Выше уже отмечалось, что исследовательский метод П. Беллвуда во многом близок подходу к этногенетическим исследованиям, свойственному советской этнографической науке. Но внимательный читатель, без сомнения, отметит и ряд положений, свидетельствующих о приверженности автора иной научной традиции. Достаточно указать в качестве примера хотя бы на подзаголовок книги «Юго-Восточная Азия и Океания в доисторическую эпоху». Термин «доистория» широко используется буржуазными учеными для обозначения того периода прошлого, от которого до нас не дошло письменных памятников. Соответственно и народы делятся ими на «исторические» и «доисторические» в зависимости от того, обладают они письменностью или нет. Для советской исторической науки такое деление неприемлемо: все народы в равной мере имеют свою собственную историю, простирающуюся вглубь по меньшей мере до времени формирования их этнических особенностей. Впрочем, справедливости ради следует заметить, что в данном случае употребление автором привычной для него терминологии не помешает советскому читателю правильно понять основные положения книги.

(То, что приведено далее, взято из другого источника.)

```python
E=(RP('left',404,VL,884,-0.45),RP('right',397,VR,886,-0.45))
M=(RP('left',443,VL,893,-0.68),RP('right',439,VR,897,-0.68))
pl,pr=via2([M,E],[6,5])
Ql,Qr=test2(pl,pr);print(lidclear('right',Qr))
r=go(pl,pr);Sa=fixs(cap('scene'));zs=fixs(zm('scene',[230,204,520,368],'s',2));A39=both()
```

Монография «Покорение человеком Тихого океана» была опубликована несколько лет назад. За эти годы появилось немало новых данных, касающихся ряда проблем, затронутых в книге. Наиболее важные из этих новых открытий отмечаются в комментариях к тексту. Здесь же хочется обратить внимание лишь на один факт. Основываясь на широко известных ранее материалах о яншао — наиболее ранней из известных нам неолитических культур на территории Китая, — автор вместе с тем замечает: «Едва ли культура яншао, представленная в Баньпо, является древнейшей неолитической культурой Центрального Китая; возможно, в будущем ее корни будут обнаружены в этом районе в слоях с шнуровой керамикой». Когда П. Беллвуд писал эти строки, он еще не знал, что именно в это время в уезде Цысянь к северу от Хуанхэ, в ее нижнем течении, было обнаружено и раскопано поселение, относящееся к более ранней, чем яншао, неолитической культуре. В последующие годы следы этой культуры обнаружены во многих районах бассейна Хуанхэ. Не является ли это лучшим доказательством того, что настоящий ученый способен предвидеть будущее развитие науки?
Книга П. Беллвуда заканчивается его размышлениями о перспективах изучения прошлого Океании. Хочется верить, что и сам автор, и его коллеги, посвятившие свою жизнь поискам ответа на еще не решенные вопросы истории этого во многом загадочного региона, преуспеют в своих дерзаниях.